After taking a moment to observe the situation, what should workers be trained to do next? Should they pull an alarm? Alert a supervisor? Put up barricade tape? Determining what steps are to be taken, and training workers on their specific roles in spill response will help keep all employees safe, and help ensure that the appropriate actions are taken by those who are trained to handle the situation.
Even for office workers who – some would say – aren’t likely to ever see a spill, training is important. Their only action may be to leave the building and walk to a designated area when they hear an announcement over the intercom. However, unless they are trained on which exit route to take, where the designated meeting area is, and whom they need to report to once they are there, chaos could ensue in an actual emergency. For employees with limited spill responsibilities, this training can sometimes be coordinated with HazCom training, when employees are taught about the hazards in their workplace [29 CFR 1910.1200].
If employees will be more actively involved in emergency spill operations that extend beyond the scope of their normal work duties, or will clean up spills outside of their immediate work area, safety and awareness training can often be incorporated at the beginning of HAZWOPER training [40 CFR 1910.120].
Employees who regularly work in spill-prone areas should receive more in-depth training than just noting the location of the nearest exit. This training may include:
- Taking defensive actions, such as surrounding the spill area with absorbents or dikes
- Emergency shutdown procedures
- Looking for fire hazards
- Identifying containers or tanks by UN number, placards or other markings
- First aid, CPR and defibrillator training
Assuming the Worst
When the nature of the spill cannot be determined, assume that the puddle – or lake – is the worst thing that could possibly have spilled at the facility. So, if the nastiest chemical at the facility is used oil, responders probably don’t need fully encapsulated suits and supplied air respirators. The color of the spill, its location or a penetrating smell may help in determining its severity.

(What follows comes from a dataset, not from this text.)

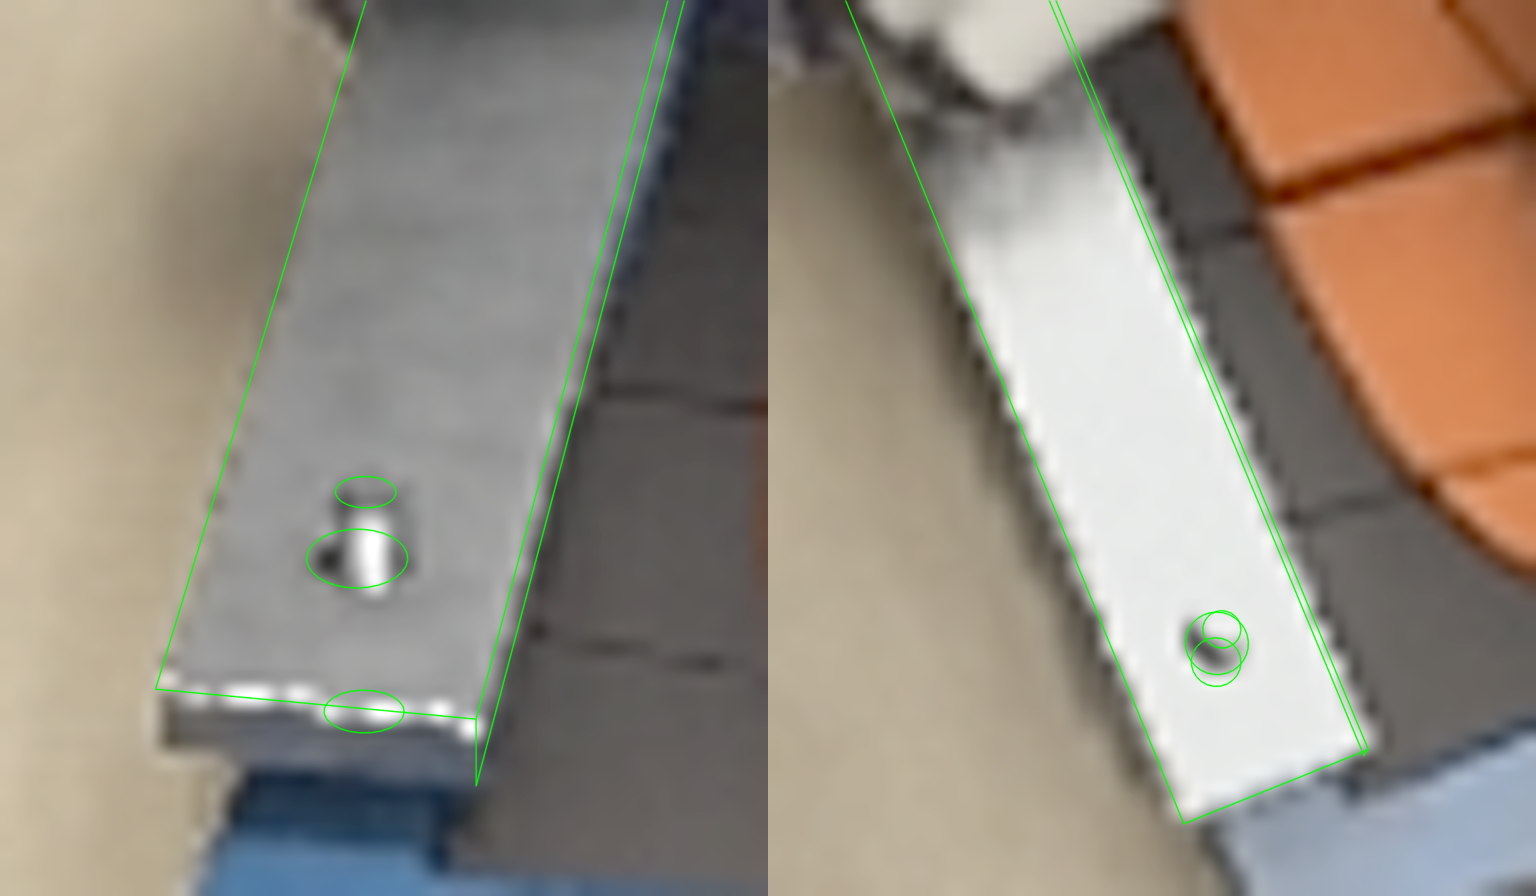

When preparing spill plans and training onsite responders, use Safety Data Sheets (SDSs) to determine what hazards are present at the facility and what precautions may need to be taken. SDSs can help determine, among other things:
- What materials are actually onsite and need to be accounted for
- If the spill needs to be handled very quickly to prevent further hazards
- If the facility should be evacuated to avoid inhalation of noxious fumes
- Any health hazards
- Any fire or explosion risks
- Whether the spill will react with other materials
If the contents of a spill cannot be determined, instruments such as gas detectors, pH paper, etc. can be used – after responders are properly protected, of course – to help determine what the spill may actually be.
Putting it Together
Taking the time to determine the full extent of spill risks at a facility is a noble achievement, but if no one knows what to do during an emergency, these efforts have been wasted. If, for example, vapors from the spill are an inhalation hazard, precious time could be spent looking for people who have safely made it to an accumulation point and just haven’t checked in – or worse, people could have remained in the building and dismissed warning sirens or announcements as “just another drill.”
Planning and training everyone to know exactly what to do in a spill emergency will help keep everyone safe, and help speed response efforts by ensuring that life safety needs have been met prior to mitigation of a spill. Although environmental fines can be great if spills enter the environment, loss of life would be a worse tragedy.